Pitchfork bifurcations in blood-cell shaped dipolar Bose-Einstein condensates

TL;DR

This paper introduces a Gaussian wave packet method as an effective alternative to numerical solutions for analyzing blood-cell shaped dipolar Bose-Einstein condensates, revealing bifurcation-driven collapse mechanisms.

Contribution

The study demonstrates that coupled Gaussian wave packets can explore both stable and unstable solutions of the Gross-Pitaevskii equation, providing new insights into collapse phenomena.

Findings

Identification of pitchfork bifurcation leading to instability

Gaussian wave packets effectively model collapse dynamics

Clarification of the collapse mechanism in dipolar condensates

Abstract

We demonstrate that the method of coupled Gaussian wave packets is a full-fledged alternative to direct numerical solutions of the Gross-Pitaevskii equation of condensates with electromagnetically induced attractive 1/r interaction, or with dipole-dipole interaction.

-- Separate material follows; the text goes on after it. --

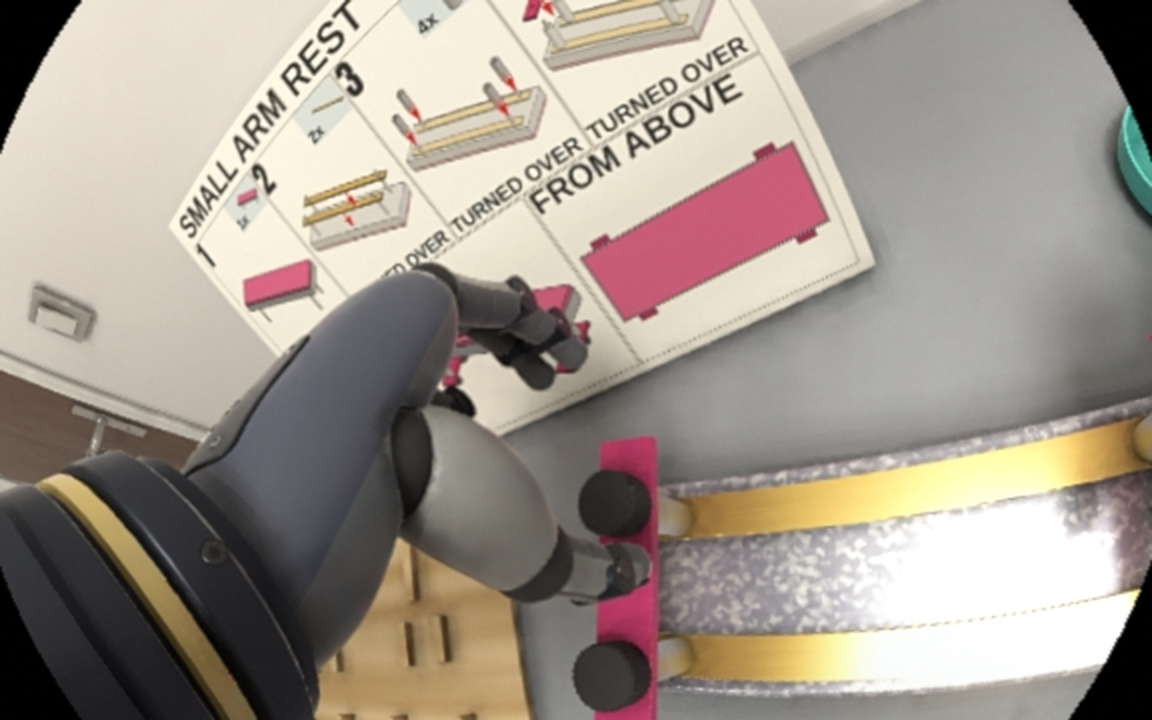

Moreover, Gaussian wave packets are superior in that they are capable of producing both stable and unstable stationary solutions, and thus of giving access to yet unexplored regions of the space of solutions of the Gross-Pitaevskii equation. We apply the method to clarify the theoretical nature of the collapse mechanism of blood-cell shaped dipolar condensates: On the route to collapse the condensate passes through a pitchfork bifurcation, where the ground state itself turns unstable, before it finally vanishes in a tangent bifurcation.